Hotel New Now – U.S. airport security screenings were up, but hotel demand was down in the latest weekly data, particularly in the country’s largest markets and among hotels that typically rely on significant group and corporate business.
The decline in U.S. hotel performance is surprising, coming after two weeks of gains that indicated better-than-expected business travel. Normally, an uptick in air passengers yields an increase in hotel demand. This week was an exception with occupancy slipping 1.5 percentage points to 61.7%.
Compared to the previous week, both weekday and weekend demand declined, with 27% of the week’s demand loss occurring on Thursday. On a total-room-inventory basis, which accounts for temporarily closed hotels, weekly occupancy was 59.4%. A little more than 48,000 rooms remain temporarily closed, mostly in New York City, Orlando and San Francisco.
Weekly demand declined the most among hotel types that have traditionally served business and conference guests: Upper-upscale, upscale and upper-midscale.
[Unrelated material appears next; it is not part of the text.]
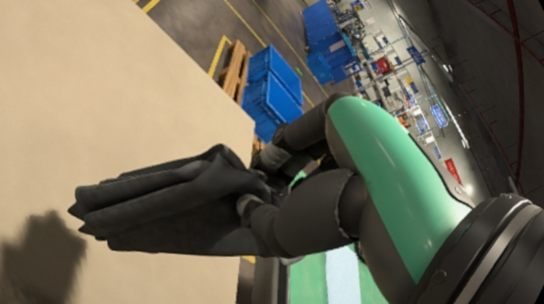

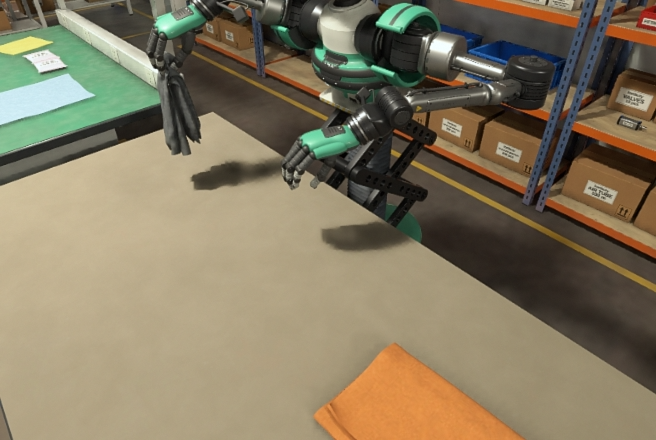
These three chain scales accounted for 71% of the weekly demand loss among reporting hotels. In previous weeks, hotels of this profile were the primary benefactors of the industry’s demand growth.
Group demand, which had previously risen for six consecutive weeks, fell 8% from the previous week. Overall, demand fell during the week for 56% of all U.S. hotels reporting to STR, with hotels selling 15 fewer rooms on average versus the week prior.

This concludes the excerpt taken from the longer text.